•one piece one-shot•

4.6K 81 139
                                        




MONKEY D. LUFFY

Kıskanç değildin olamazdın, olmaya hakkın yoktu

Oops! Bu görüntü içerik kurallarımıza uymuyor. Yayımlamaya devam etmek için görüntüyü kaldırmayı ya da başka bir görüntü yüklemeyi deneyin.




Kıskanç değildin olamazdın, olmaya hakkın yoktu.

Birbirinizi en son gördüğünüzden bu yana iki yıl geçmişti.Hepiniz büyümüş ve yetişkin olmuştunuz. Olgunluk, cinsel ihtiyaçlar gibi yeni geliştirilen duyguları içeriyordu. Bu nedenle, tüm insanlar arasında onun da libidosunu keşfetmesi ve bu zevki denemek istemesi şaşırtıcı değildi.

Ne de olsa, tamamı kadınlardan oluşan bir adada yıllarca kaldı. Ve bu her erkeğin nihai fantezisiydi. Oradaki kadınlar, genç bir erkeğin, bunca yıl erkeklerden mahrum kaldıktan sonra gelmesine merak ve heyecan duymuş olmalılardı.

Ve hepsinden önemlisi, o adanın hükümdarı ona delicesine aşıktı. Dürtülerine çıkış noktası olmayı teklif etmesi şaşırtıcı değildi ve bu aptalın bunu kabul etmesi daha büyük bir sürpriz değildi.

Tabii ki, tüm lanet olası insanlar arasında yaşayan en güzel kadınla yatmış olmalıydı, Boa Hancock.

Boa'nın Luffy'yi en savunmasız haliyle, çıplak ve istekli bir şekilde görme fikri, elinizdeki silahı daha sıkı tutmanıza neden oldu.

"Lanet olsun..." diye küfrettin, tetiği bir, iki, üç kez çektin.
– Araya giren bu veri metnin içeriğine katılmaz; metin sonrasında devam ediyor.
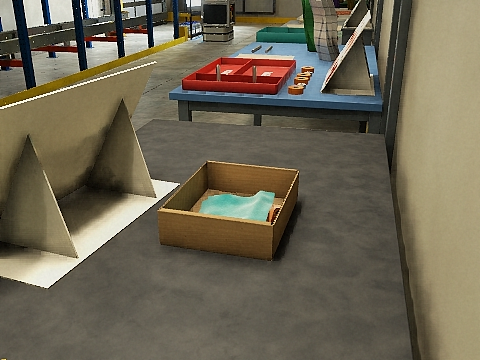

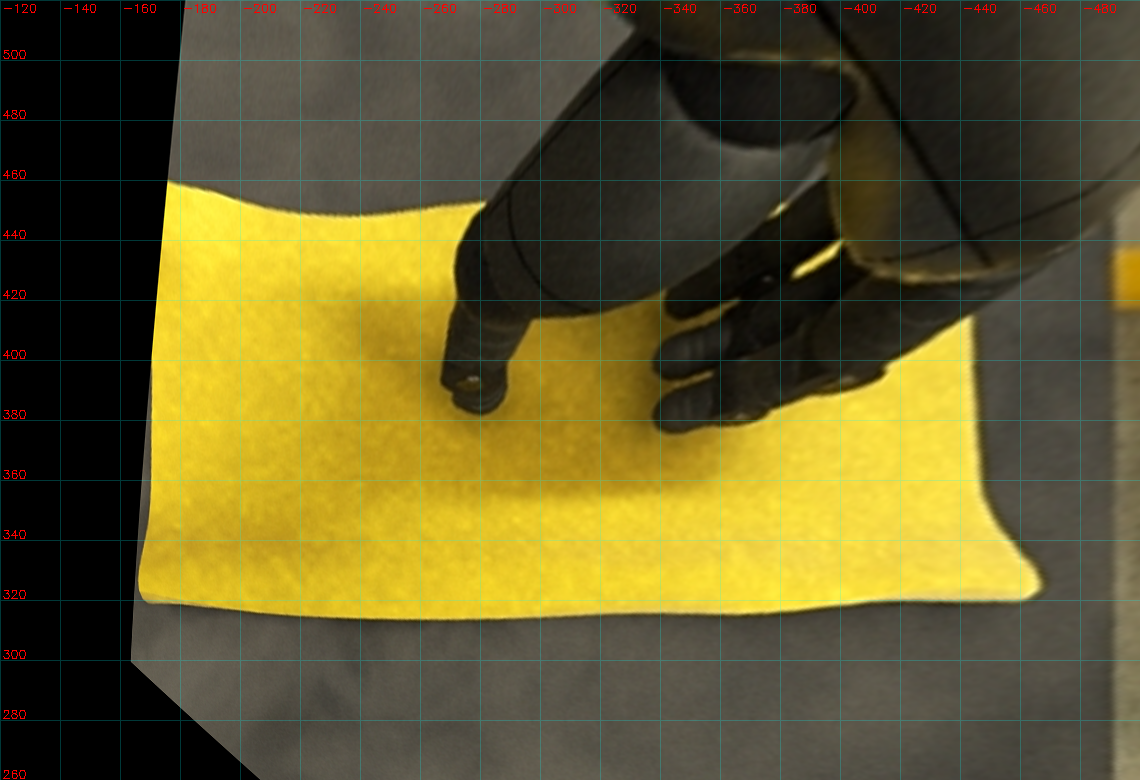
Mermi, dart tahtasının ortasına düzgün bir şekilde indi, mermilerin serbest kalmasının ardından duman çıktı.

Luffy onu becerdi. Luffy seks yaptı ve o kadın sen değildin. Onu soyma zevkini tattı, ellerini vücudunun her yerinde gezdirdi, penisi derinlerine saplandı—

"Lanet olsun!" inledin, tetiği çektin ve aynı dart tahtasına delikten defalarca vurdun. kanında fokurdayan öfkeye engel olamadın.
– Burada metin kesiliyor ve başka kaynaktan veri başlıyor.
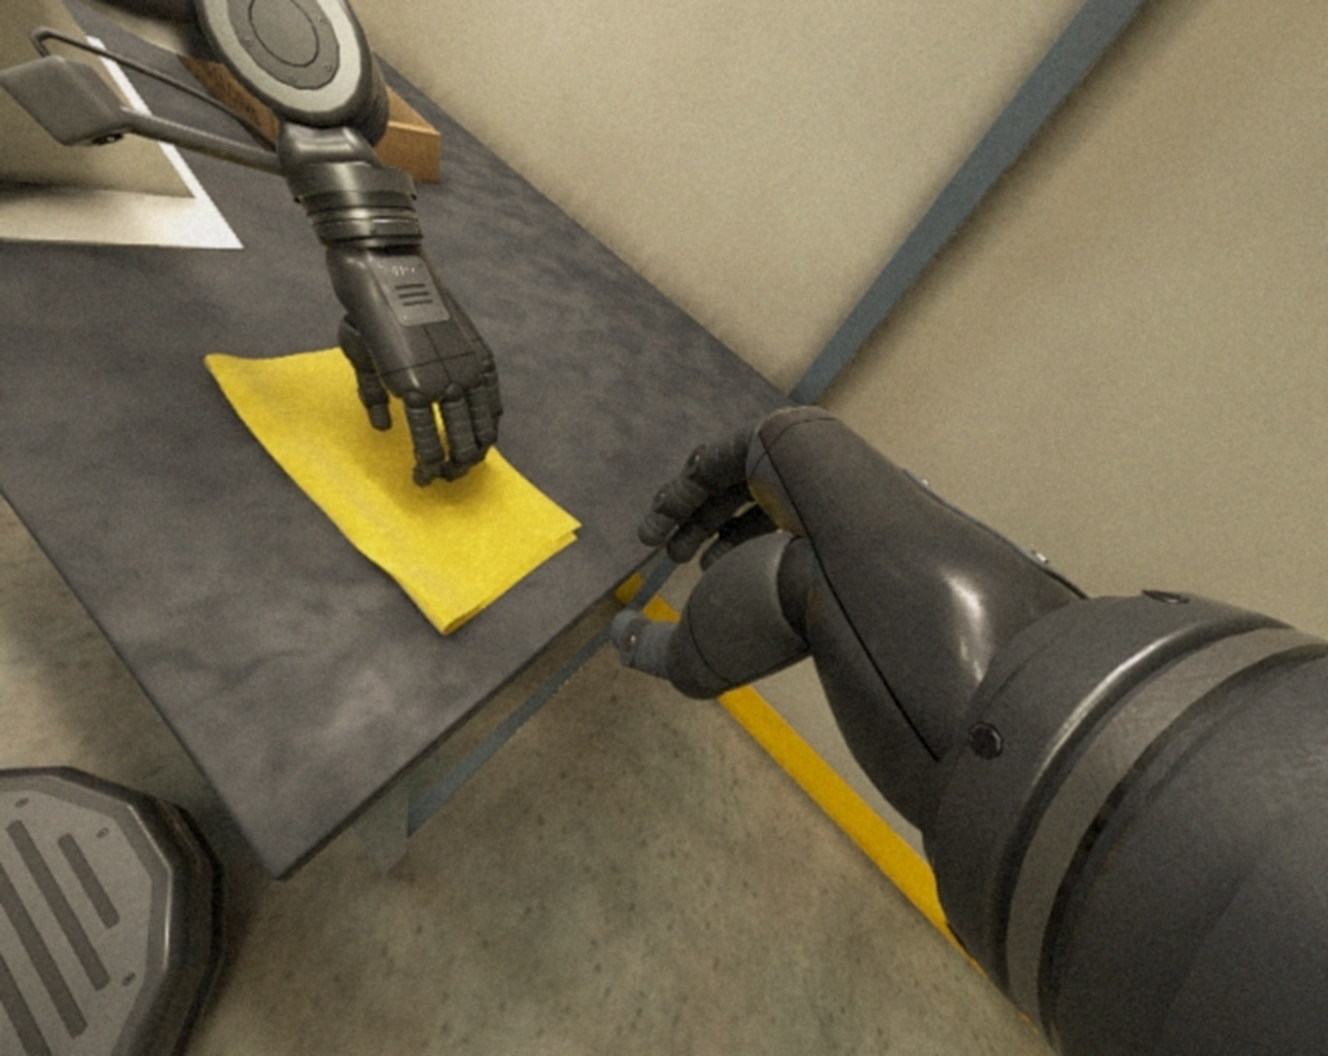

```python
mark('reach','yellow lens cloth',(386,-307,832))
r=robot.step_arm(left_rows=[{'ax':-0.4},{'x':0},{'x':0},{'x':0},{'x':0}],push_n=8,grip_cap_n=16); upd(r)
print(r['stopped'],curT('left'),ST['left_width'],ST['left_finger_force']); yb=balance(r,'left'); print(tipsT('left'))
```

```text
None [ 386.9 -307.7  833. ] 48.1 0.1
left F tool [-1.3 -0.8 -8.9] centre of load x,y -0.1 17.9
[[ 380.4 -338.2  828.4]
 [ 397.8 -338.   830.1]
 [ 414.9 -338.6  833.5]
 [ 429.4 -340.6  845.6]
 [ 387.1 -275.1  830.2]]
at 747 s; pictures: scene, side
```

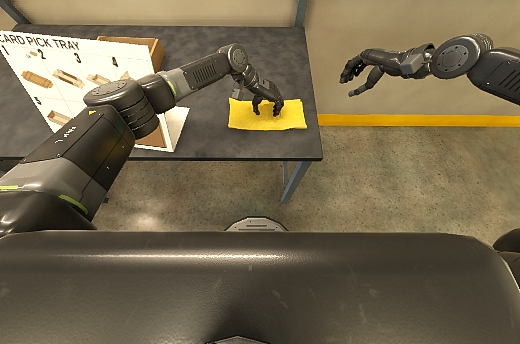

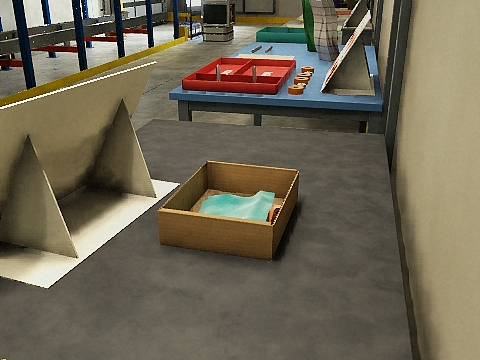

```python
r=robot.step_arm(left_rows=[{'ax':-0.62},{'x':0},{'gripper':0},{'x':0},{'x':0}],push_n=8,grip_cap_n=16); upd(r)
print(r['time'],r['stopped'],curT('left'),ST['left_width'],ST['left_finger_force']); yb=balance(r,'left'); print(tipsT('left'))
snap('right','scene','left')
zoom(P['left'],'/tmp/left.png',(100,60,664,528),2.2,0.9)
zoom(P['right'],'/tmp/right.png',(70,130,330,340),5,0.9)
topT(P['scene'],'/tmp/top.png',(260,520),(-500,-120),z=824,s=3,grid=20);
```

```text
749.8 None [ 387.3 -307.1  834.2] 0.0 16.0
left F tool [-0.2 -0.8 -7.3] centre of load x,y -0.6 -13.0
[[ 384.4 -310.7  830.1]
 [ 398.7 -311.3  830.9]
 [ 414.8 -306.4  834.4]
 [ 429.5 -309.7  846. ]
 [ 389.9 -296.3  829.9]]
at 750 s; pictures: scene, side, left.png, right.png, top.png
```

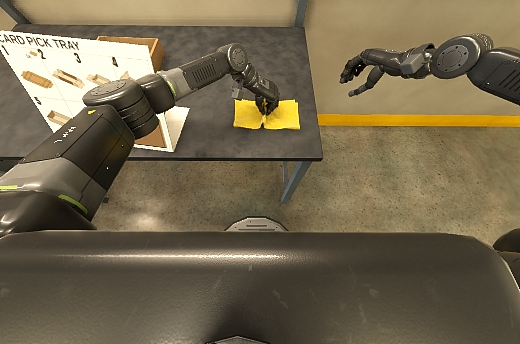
Kıskanmak için bir nedenin yoktu. Sen onun kız arkadaşı değildin, o senin erkek arkadaşın değildi. İlişkinizin en ilerlediği nokta ise yıldızların altındaki paylaştığınız sarhoş bir öpücüktü. Bir zamanlar bu anıya çok değer veriyordun ama artık bir anlamı olup olmadığından o kadar da emin değildin.

Duvarı paramparça ederken o kadar kaybolmuştun ki (ve Franky'nin kafanı yok ettikten sonra seni bir tabakta sunacağını biliyordun), odadaki yeni ve istenmeyen varlığı fark etmedin.
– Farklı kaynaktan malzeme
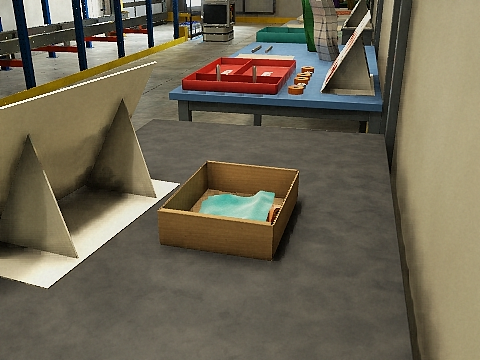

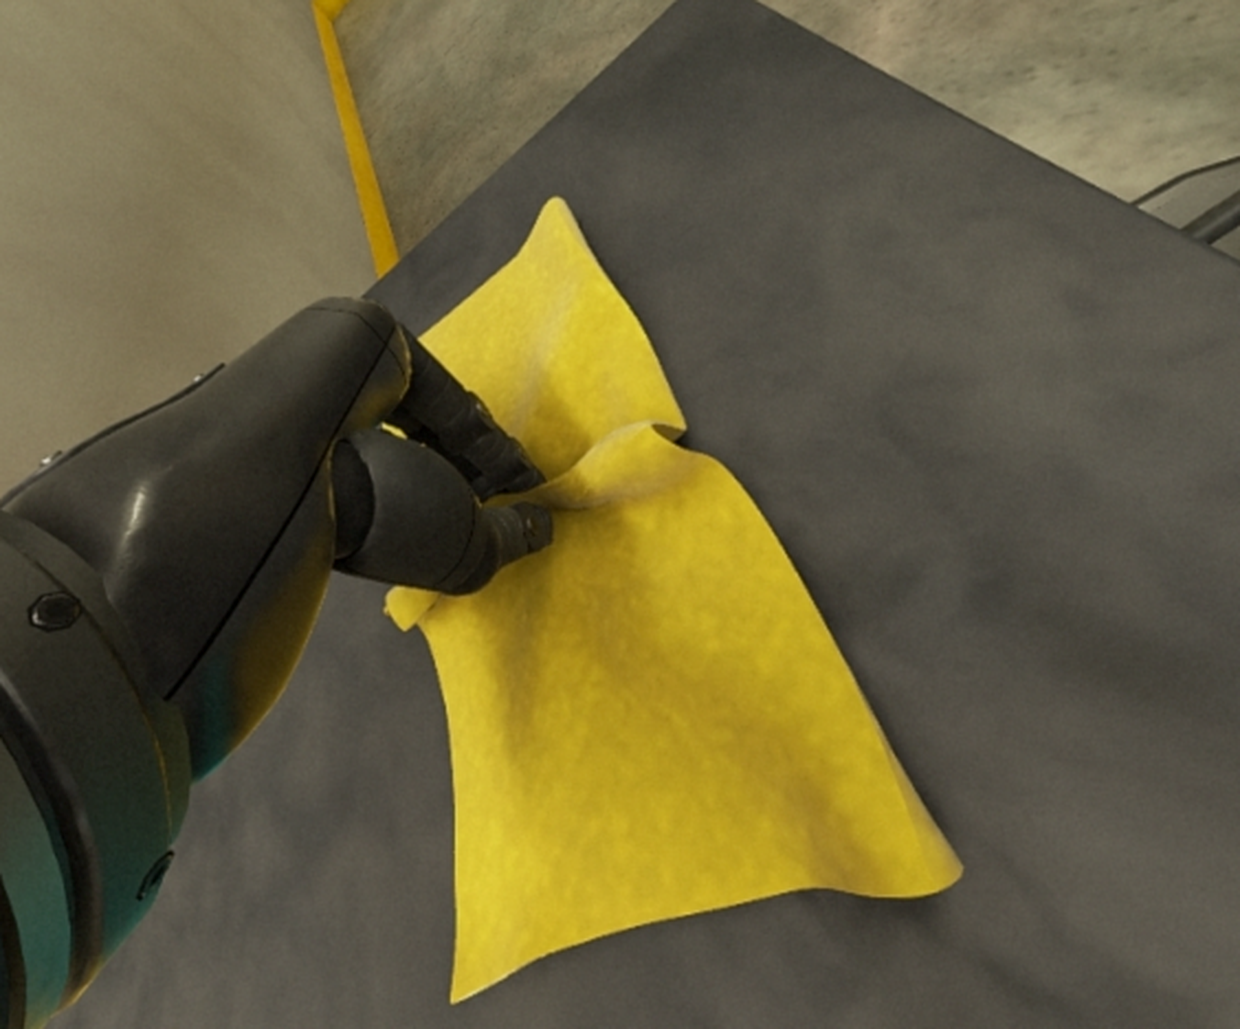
"Uh..." kılıç ustası sustu, gözleri senden hedefine ve tekrar sana kaydı. Bu sesleri kontrol etmek istediği için neredeyse pişman görünüyordu.

Başını iki yana salladın, "Ne?"

"Sen, şey, iyi misin?" sorusu gülünçtü. Gemideki herkesin sakinleşmek için kendi yöntemleri vardı - sigaralarıyla Sanji, yalnızlıkla Nami ve ağır antrenman yapan Zoro. Görünüşe göre senin rahatlama yöntemin silahla bir yerlere vurmaktı.

Ondan uzağa baktın, gözlerini devirdin ve tekrar önündeki hedefine odaklandın, "Evet."

"Tamam..." şaşkınlıkla gözlerini kıstı ama seni daha fazla zorlamamayı seçti. İyi olmadığınız açıkça belliyken sizi rahatsız etmeyeceğini biliyordu, çünkü bu geçen sefer neredeyse kafatasını delip geçen bir kurşunla sonuçlanmıştı.